Ma la sua Palermo, quella no, non se l’è mai dimenticata. Ed ogni volta era una gioia, un ricordo dietro l’altro, un acciacco dietro l’altro, un rimbrotto dietro l’altro. Pino si sentiva anche un po’ dimenticato, ma alla fine spazzava via la malinconia con un aforisma, uno dei suoi, che ha spesso voluto raccogliere nei diversi libri pubblicati.

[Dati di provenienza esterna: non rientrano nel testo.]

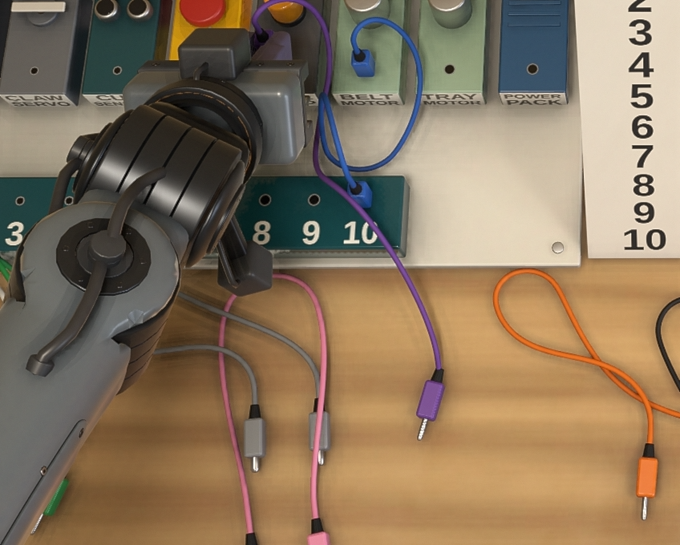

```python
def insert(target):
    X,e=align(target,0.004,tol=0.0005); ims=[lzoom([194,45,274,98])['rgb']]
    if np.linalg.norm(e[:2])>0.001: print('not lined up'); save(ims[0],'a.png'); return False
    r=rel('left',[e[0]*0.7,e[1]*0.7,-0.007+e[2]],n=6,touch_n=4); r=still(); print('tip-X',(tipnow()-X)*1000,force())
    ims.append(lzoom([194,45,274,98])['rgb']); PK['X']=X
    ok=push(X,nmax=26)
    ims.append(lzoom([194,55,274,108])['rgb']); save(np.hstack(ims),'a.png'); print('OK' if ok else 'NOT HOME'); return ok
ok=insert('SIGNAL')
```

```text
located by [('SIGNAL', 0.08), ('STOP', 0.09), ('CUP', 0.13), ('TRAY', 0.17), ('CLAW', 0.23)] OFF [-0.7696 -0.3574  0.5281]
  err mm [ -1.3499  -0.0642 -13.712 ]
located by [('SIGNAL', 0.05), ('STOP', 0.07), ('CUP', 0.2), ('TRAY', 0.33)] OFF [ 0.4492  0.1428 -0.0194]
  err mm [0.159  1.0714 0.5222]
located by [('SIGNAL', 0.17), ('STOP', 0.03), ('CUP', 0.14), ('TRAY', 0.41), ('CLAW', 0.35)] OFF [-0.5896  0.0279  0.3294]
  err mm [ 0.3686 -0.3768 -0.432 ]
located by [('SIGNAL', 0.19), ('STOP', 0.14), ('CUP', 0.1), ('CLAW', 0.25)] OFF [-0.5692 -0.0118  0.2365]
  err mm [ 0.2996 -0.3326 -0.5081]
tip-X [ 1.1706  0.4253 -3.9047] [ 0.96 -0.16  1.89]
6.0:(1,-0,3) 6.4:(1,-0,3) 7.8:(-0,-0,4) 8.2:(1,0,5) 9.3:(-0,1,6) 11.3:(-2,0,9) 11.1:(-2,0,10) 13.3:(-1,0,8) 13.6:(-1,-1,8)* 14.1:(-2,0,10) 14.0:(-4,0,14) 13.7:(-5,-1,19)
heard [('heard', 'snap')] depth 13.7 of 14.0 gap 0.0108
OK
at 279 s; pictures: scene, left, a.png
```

Fu lui stesso a raccontare più volte che dopo le elementari non aveva voluto continuare, e la sua scuola era stata la vita, fino ad arrivare – son parole sue – ad una meravigliosa “ignoranza enciclopedica”. Dai sedici ai ventidue anni ebbe persino una crisi mistica e per scappare alla miseria di casa, decise di farsi prete: per fortuna il padre si oppone e Pino decise di darsi al teatro. Con Franco Franchi e Ciccio Ingrassia, e con Lando Buzzanca (ultimo rimasto) fa conoscere la comicità siciliana al di là di Martoglio. Nel 1967 lo ingaggia Remigio Paone per uno spettacolo dal titolo “Pane al Pino e Pino al Pino” di Castellacci e Pingitore e lo fa debuttare al Teatro Nuovo di Milano. “Bussa” – son sempre ricordi suoi – al Piccolo di Milano, non gli aprono subito ma alla fine gli aprono.

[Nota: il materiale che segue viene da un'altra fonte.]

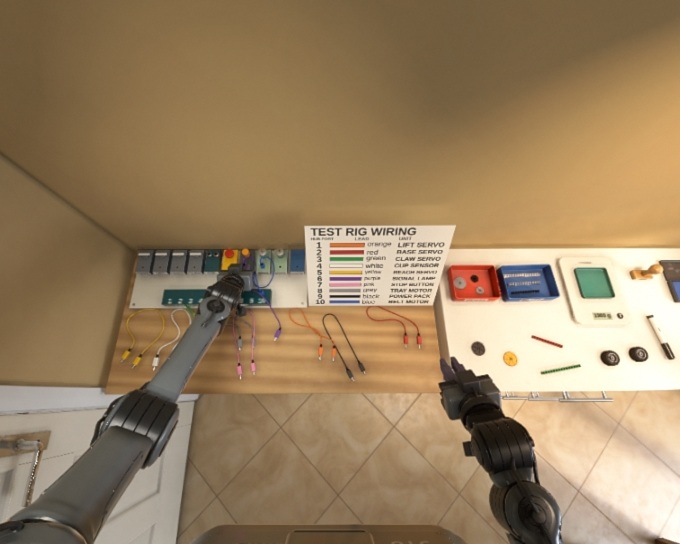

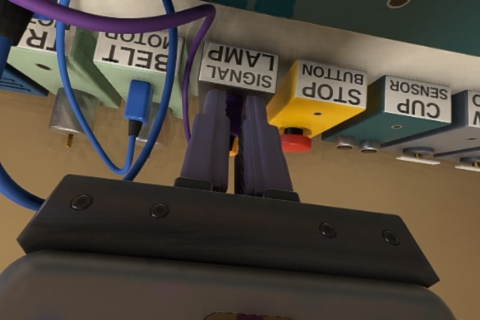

Nel ’68 approda alla tv con “Che domenica, amici” e da allora in poi la carriera decolla, arriva al Bagaglino, poi ritorna in Rai, tredici anni dopo, con Ornella Vanoni in "Due di noi", poi nell'81 con Milva in "Palcoscenico", dalla mano sicura di Antonello Falqui, nell’82 crea, pensa, conduce e interpreta "Che si beve stasera?" passando dalla Rete ammiraglia alla “cadetta” Rai2. Showman (ma la parola non gli piaceva), conduttore, animatore, attore di fiction, interprete di film.

E tanto teatro, improvvisazioni comprese. Tra i suoi ultimi successi, è lo scorbutico e simpatico maresciallo Capello nelle due serie di “Carabinieri” dal 2002 su Canale5. Anche tanti libri, di aforismi e di racconti: “Il diluvio universale. Acqua passata” per la Novecento (1993), “La Sicilia vista da me” (Pappo editore, 1997), “L’uomo comune” per Marsilio (2005) che aveva pubblicato anche “Il venditore di racconti” nel 2003.

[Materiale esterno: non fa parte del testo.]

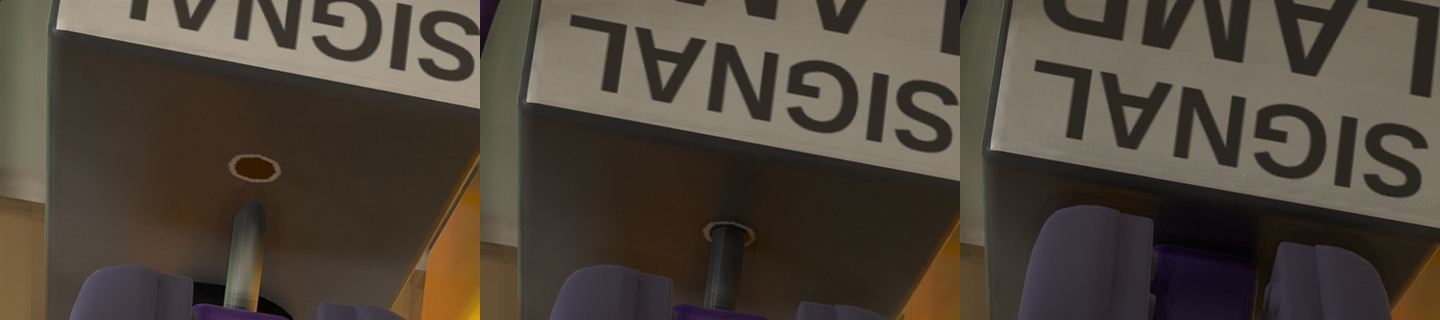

Alla sua Palermo era legatissimo, ma sempre con una punta di grande dispiacere: quello che nessuno – istituzioni e non – si ricordasse del 1995, anno di grazia in cui lui dirige prima il Festino – e fu quello della svolta, trasformato da semplice celebrazione religiosa a spettacolo kolossal con migliaia di comparse – e avvia la sua esperienza di “Palermo di scena”, di cui firmerà le prima due edizioni: Palermo aveva finalmente il suo festival estivo, gli agenti capirono che potevano portare spettacoli a sud di Napoli e arrivarono in massa. Alla guida del Festino poi ritornerà nel 2001, chiamato dal commissario Guglielmo Serio.

Pino chiamò gli amici, Dario Fo, Carmelo Bene, i primi teatranti contemporanei, la musica, da Sakamoto in giù. Ma nessuno se lo ricordava, dice lui, e parecchie volte aveva fatto intendere che avrebbe voluto che lo chiamassero a dirigere qualcosa, forse il Teatro Biondo post Carriglio, al quale era legato da una bella amicizia. E proprio allo Stabile era stata una delle sue ultime apparizioni teatrali: dopo il trionfale “Il berretto a sonagli” del 2010 era ritornato cinque anni fa con “Non si sa come” sempre di Pirandello.